3rd Matilda White Riley Honors: 2008

John B. McKinley, Ph.D.

Distinguished Lecturer: John B. McKinlay, Ph.D.
Vice President and Director
New England Research Institutes, Inc.
Presentation: Looking for Causes in All the Wrong Places: Upstream Social Determinants of Downstream Health Disparities

 

 

Biography

The NIH Office of Behavioral and Social Sciences Research awarded the Third Matilda White Riley Lectureship to John. B. McKinlay, Ph.D. Dr. McKinlay is the senior vice president and chief scientist of the New England Research Institutes (Watertown, Massachusetts). He is an internationally prominent epidemiologist with interests and experience in public health, epidemiologic field studies, clinical decision-making, and health policy. He was, for several decades, a distinguished academic and administrator (at Boston University [BU]), holding simultaneous professorships in medicine, biostatistics and epidemiology, and sociology and directing BU's Center for Health and Advanced Policy Studies and its Gerontology Institute. He has been a member of the Division of Medicine at the Massachusetts General Hospital (Harvard Medical School) for 25 years.

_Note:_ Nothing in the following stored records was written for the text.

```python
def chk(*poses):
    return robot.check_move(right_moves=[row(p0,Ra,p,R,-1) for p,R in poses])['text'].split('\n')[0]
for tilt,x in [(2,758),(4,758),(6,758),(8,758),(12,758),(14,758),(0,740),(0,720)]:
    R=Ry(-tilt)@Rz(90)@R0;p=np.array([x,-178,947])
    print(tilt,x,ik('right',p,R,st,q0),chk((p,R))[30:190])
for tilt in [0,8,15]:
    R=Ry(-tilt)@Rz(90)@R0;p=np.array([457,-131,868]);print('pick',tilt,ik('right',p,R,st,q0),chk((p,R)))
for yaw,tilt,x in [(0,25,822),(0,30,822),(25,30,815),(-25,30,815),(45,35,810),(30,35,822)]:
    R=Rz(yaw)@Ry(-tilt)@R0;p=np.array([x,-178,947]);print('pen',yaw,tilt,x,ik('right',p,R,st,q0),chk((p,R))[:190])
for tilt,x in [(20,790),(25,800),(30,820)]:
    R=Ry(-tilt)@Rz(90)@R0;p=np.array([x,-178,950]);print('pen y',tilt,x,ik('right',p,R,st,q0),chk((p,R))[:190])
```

Dr. McKinlay is the recipient of many awards and honors, including an NIH MERIT Award, an American Psychological Association award for Distinguished and Pioneering Contributions to Research on Women's Health, and the American Sociological Association's Leo G. Reeder Award for Distinguished Contributions to Medical Sociology. He is the author, co-author, or editor of more than 250 professional papers and 17 books. Several of his papers have been designated "citation classics."

Dr. McKinlay's career-lifelong commitment to social epidemiology began in his native New Zealand with studies of heart disease among native Maoris and the health consequences of migration by Polynesian Tokelau Islanders. Since 1973, Dr. McKinlay has collaborated on studies of menopause—culminating in the highly regarded Massachusetts Women's Health Study. His own Massachusetts Male Aging Study (a longitudinal investigation of more than 1,700 men) continues to make pioneering contributions in such fields as endocrinology, urology, cardiovascular disease, geriatrics, and behavioral medicine. Dr. McKinlay is presently leading NIH-funded research on the epidemiology of erectile dysfunction (impotence). With support from the NIH, he is establishing a population epidemiologic laboratory in the Boston inner-city area, involving more than 5,000 individuals randomly sampled and followed over time. This study is designed to look at a range of urologic conditions, as well as diabetes and the metabolic syndrome, in men and women of diverse race and ethnicity. With colleagues at the Boston Medical Center, he is conducting the first large epidemiological study (n = 1,100) of osteoporosis in a racial and ethnically diverse population of aging men. He is also conducting a study (employing complex factorial experimental designs) on nonmedical influences and how they influence clinical decision-making in both the United States and the United Kingdom. This last area is producing highly relevant results for the rapidly emerging managed care environment in the United States.